Hugo Chávez había llegado a la presidencia en 1999, y Venezuela daba muestras
de un sismo de grado ocho en la escala de Richter. La Caracas en que viví entre
1967 y 1980 –con un intervalo en Buenos Aires, entre 1971 y 1975– había
cambiado para peor. Decidí escribir una crónica sobre mi experiencia para la
revista Veintiuno, de la cual era
editor el poeta y ensayista Edmundo Bracho, un entrañable amigo. Por alguna
razón, no publiqué la crónica. Esta semana la encontré en un flash drive que hacía años no usaba. La
rescato ahora como simple snapshot,
un efímero momento de la Venezuela controlada por el chavismo. Pero al menos en
ese embrión de régimen autoritario ya aparecían señales ominosas de la
catástrofe política que se avecinaba. Como podrá deducir el lector, ese casual
incendio en el Parque Central que menciono, no fue casual. De eso se enteró el
público algunos años después).
La
odisea comenzó con un simulacro del derribamiento de la estatua de Saddam
Hussein en la plaza Fido de Bagdad, y concluyó con el incendio de un rascacielo
en el Parque Central que recordó ominosamente a una de las dos torres gemelas
del World Trade Center ardiendo tras
la embestida de uno de los pilotos suicidas de Osama bin Laden. Todo ello
aconteció en la ciudad mariana de Santiago de León de Caracas en el módico
lapso de cinco días, entre el 12 y el 17 de octubre del 2004, y lo pude
observar con lujo de detalles desde la ventanilla trasera de un taxi. En ese
corto período cargado de eventos, mi imaginación desbordaba de ideas.
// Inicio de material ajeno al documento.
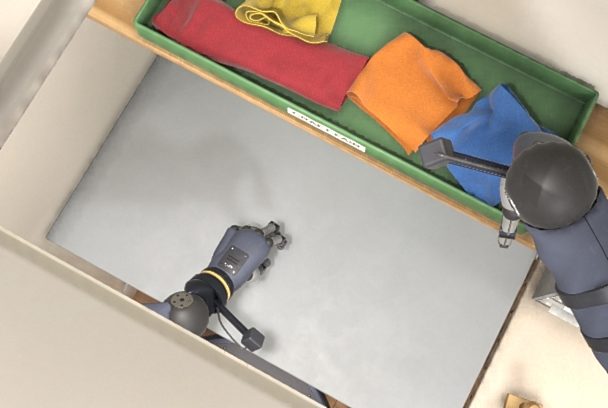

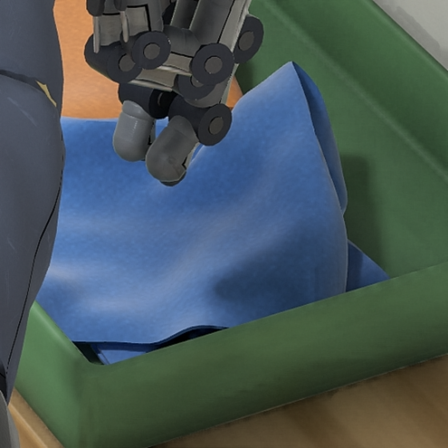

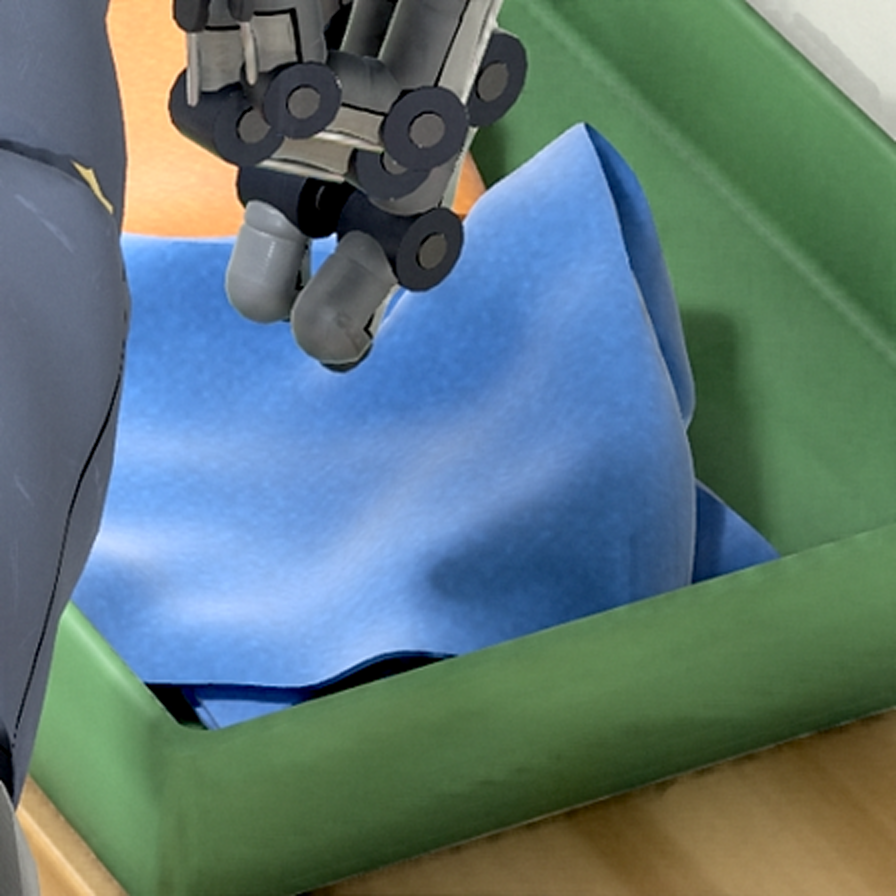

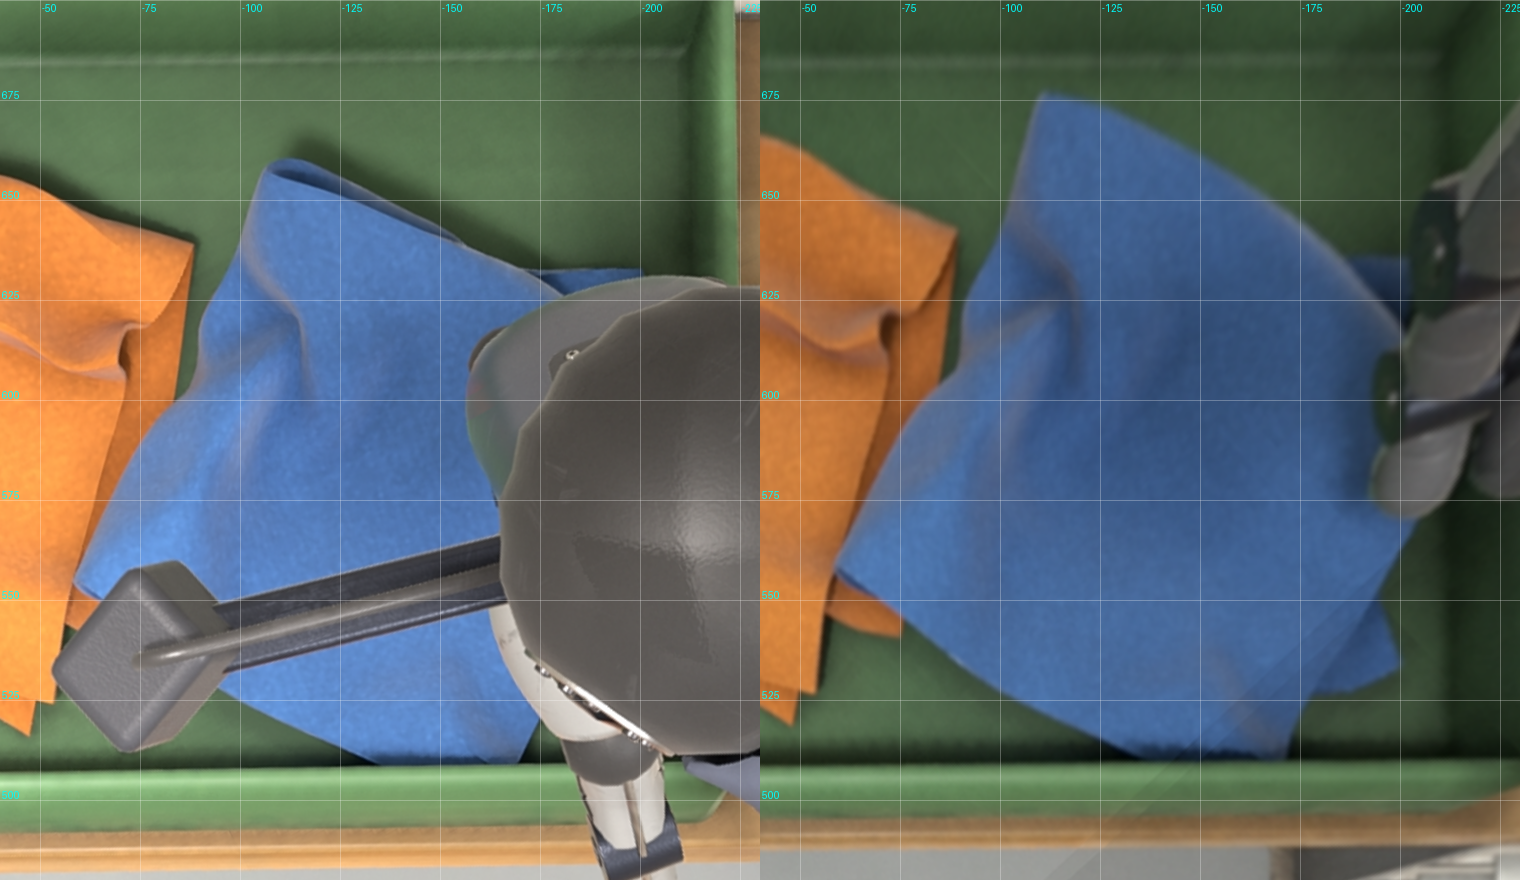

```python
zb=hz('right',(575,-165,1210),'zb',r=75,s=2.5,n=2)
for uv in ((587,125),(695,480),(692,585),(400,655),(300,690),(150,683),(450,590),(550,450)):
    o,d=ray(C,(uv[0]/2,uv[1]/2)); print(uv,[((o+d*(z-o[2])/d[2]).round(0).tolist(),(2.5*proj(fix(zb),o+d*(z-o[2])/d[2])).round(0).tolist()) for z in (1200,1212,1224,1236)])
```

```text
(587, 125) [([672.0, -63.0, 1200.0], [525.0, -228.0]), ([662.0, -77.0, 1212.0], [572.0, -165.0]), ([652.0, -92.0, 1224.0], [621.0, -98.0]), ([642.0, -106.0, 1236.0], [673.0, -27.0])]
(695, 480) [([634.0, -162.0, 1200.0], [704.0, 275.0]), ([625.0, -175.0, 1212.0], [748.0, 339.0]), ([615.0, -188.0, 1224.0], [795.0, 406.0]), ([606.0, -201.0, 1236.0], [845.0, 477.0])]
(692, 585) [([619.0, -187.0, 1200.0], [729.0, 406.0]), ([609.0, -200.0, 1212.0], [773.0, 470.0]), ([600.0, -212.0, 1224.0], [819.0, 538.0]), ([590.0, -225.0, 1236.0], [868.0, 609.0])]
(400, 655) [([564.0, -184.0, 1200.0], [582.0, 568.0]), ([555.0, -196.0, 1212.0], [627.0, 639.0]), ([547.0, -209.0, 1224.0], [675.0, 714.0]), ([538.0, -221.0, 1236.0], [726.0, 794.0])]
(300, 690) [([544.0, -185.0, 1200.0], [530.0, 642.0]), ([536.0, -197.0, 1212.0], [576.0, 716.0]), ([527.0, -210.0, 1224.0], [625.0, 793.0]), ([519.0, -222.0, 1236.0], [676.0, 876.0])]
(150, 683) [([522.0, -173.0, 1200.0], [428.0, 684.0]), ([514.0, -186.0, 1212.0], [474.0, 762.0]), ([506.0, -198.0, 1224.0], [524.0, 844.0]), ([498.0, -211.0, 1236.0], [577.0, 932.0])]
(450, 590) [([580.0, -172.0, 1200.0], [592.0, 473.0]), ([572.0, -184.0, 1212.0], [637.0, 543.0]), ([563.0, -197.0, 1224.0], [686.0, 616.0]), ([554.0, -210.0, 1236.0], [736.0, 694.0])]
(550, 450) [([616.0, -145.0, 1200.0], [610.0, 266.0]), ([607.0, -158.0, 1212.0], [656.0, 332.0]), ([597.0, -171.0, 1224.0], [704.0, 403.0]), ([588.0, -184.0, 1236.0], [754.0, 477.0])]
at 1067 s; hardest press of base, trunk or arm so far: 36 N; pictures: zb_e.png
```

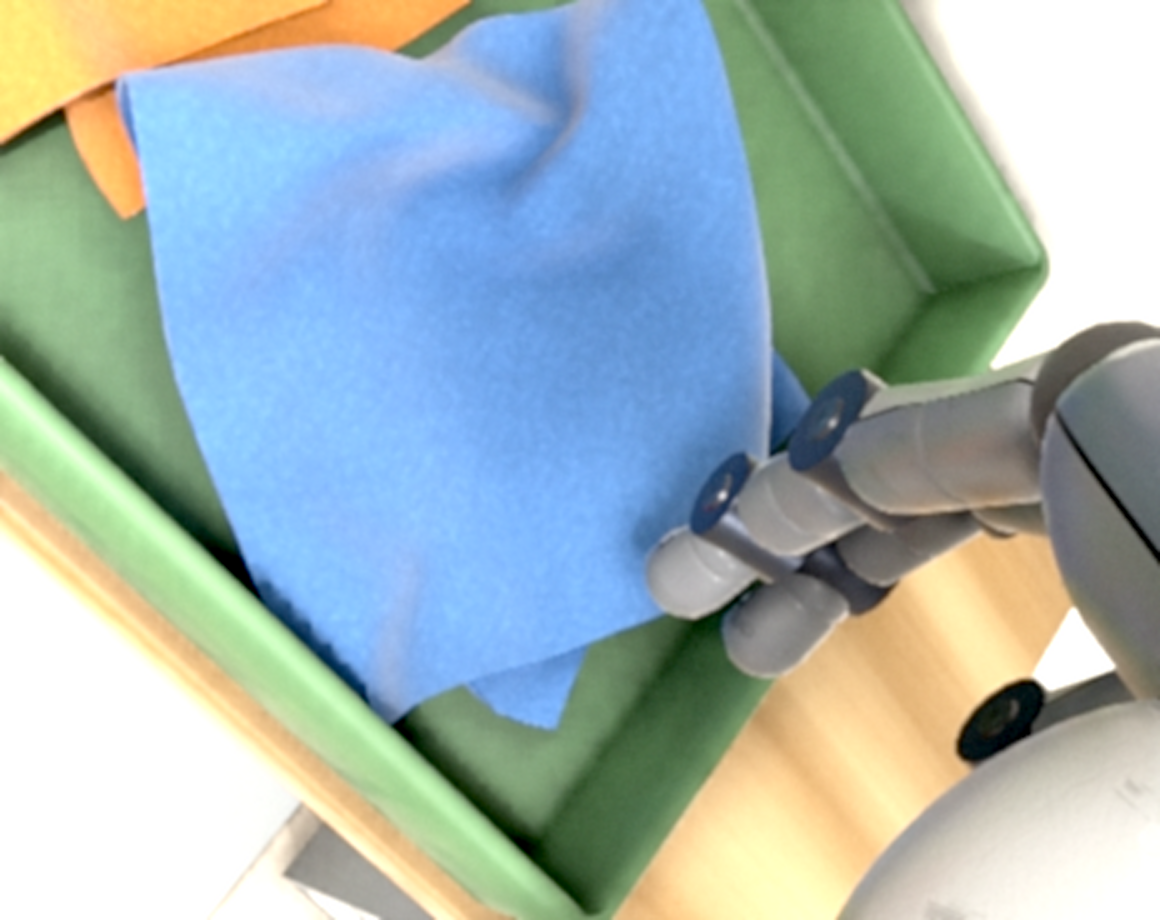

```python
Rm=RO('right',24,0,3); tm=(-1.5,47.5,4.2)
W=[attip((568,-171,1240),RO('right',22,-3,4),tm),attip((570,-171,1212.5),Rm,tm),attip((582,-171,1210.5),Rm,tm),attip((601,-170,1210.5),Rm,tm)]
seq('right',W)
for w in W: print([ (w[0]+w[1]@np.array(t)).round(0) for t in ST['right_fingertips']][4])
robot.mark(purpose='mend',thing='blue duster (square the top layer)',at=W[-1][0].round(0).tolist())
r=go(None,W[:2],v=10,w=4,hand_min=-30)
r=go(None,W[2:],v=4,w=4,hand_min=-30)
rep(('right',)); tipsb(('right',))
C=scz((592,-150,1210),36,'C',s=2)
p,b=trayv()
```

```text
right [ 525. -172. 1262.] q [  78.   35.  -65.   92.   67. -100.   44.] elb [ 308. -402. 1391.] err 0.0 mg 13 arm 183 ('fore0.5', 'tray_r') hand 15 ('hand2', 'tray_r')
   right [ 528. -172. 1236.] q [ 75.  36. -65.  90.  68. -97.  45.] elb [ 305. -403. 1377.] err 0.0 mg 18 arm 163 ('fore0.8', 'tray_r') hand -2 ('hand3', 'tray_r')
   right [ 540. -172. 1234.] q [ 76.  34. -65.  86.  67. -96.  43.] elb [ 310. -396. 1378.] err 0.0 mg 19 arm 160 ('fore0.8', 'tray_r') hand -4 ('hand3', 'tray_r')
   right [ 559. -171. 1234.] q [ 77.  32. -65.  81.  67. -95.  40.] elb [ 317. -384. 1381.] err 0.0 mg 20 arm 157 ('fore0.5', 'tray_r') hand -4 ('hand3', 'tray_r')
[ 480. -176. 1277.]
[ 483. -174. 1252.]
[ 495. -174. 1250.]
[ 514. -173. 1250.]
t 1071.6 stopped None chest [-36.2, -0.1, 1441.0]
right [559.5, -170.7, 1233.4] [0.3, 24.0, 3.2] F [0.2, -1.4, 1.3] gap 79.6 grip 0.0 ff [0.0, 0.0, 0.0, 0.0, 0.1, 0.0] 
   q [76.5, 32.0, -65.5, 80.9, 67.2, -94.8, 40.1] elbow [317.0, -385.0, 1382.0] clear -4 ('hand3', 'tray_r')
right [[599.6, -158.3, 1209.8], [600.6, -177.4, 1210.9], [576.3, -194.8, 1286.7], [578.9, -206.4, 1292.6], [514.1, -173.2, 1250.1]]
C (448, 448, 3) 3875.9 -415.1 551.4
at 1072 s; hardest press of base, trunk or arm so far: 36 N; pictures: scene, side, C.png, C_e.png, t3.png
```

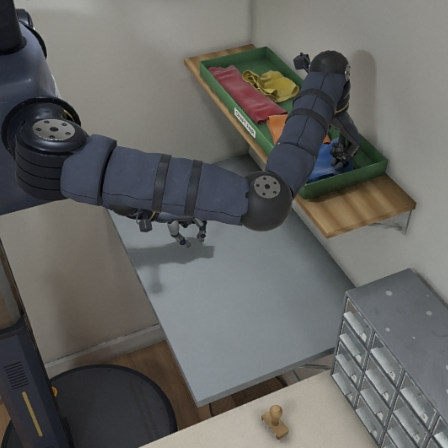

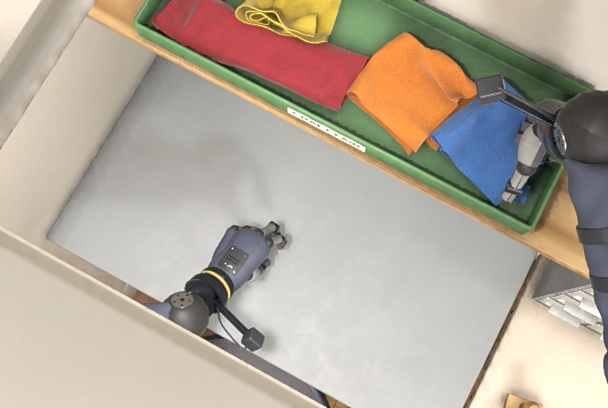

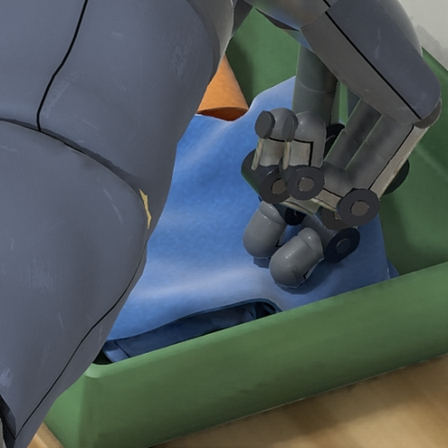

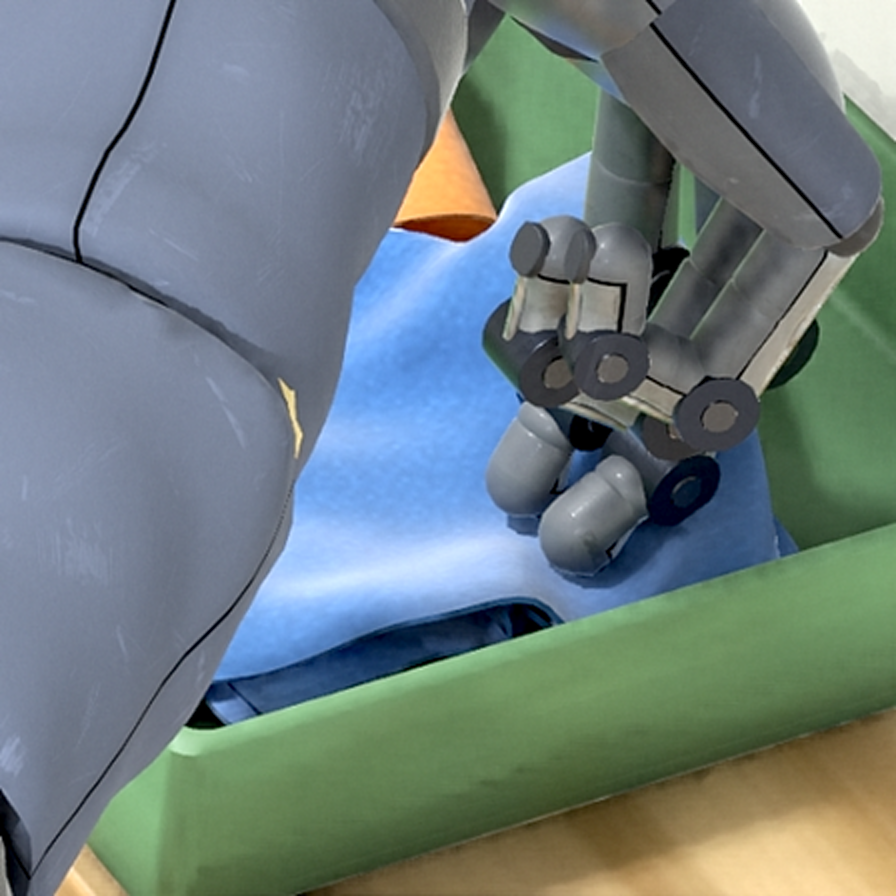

No veía
el momento de retornar a mi apartamento en New Jersey, revisar mis libretas de
apuntes y casi diez horas de grabación, y escribir un enjundioso tratado sobre
la situación actual que vive en Venezuela, brindando de paso algunos sabios
consejos a los venezolanos sobre cómo emerger de la difícil situación que
confrontan la oposición y el gobierno. No contaba con las estrictas medidas de
seguridad en los aeropuertos, ni con el fenómeno de la altitud. Al pasar por
las máquinas de control, las cintas de grabación sufrieron algún proceso de
magnetización, porque lo único que pude detectar fue un zumbido, como el que
emiten los mosquitos ubicados entre una lámpara de noche y nuestra endulzada
sangre. En cuanto a las libretas de apuntes, iban en un bolso junto con mis
implementos de baño y al parecer, a 10.000 metros de altura, el rociador con
espuma de afeitar comenzó a actuar por su cuenta, y los inteligentes apuntes
quedaron borroneados con una pasta moteada que hizo imposible su lectura. Volví
a sentir una vez más la inquietante sensación de que había viajado a Caracas
envuelto en una nube de ácido lisérgico. Mis impresiones son fugaces y
contradictorias. Tengo ahora una idea mucho más caótica de lo que está
ocurriendo en Venezuela de la que poseía antes de viajar. Y todas mis
convicciones se han derrumbado.
Vértigos (I)
Detesto
al periodista cuya búsqueda de noticias consiste en tomar un taxi del
aeropuerto al hotel, y luego otros taxis desde el hotel para visitar
periodistas amigos que hablan su mismo idioma, y con ayuda de dos o tres
anécdotas de esos amigos, más la recopilación de las entrevistas a los
taxistas, trata de entender un país y en ocasiones el mundo. (En el medio
irrumpe el recuerdo de The Year of Living
Dangerously, de Peter Weir, donde algunos corresponsales de prensa intentaban
dilucidar lo que ocurría en la Indonesia de Sukarno desde el bar de un hotel
–un microclima que sólo reproducía un mundo de neuróticas borracheras, visitas
a burdeles, y experiencias con la prostitución infantil).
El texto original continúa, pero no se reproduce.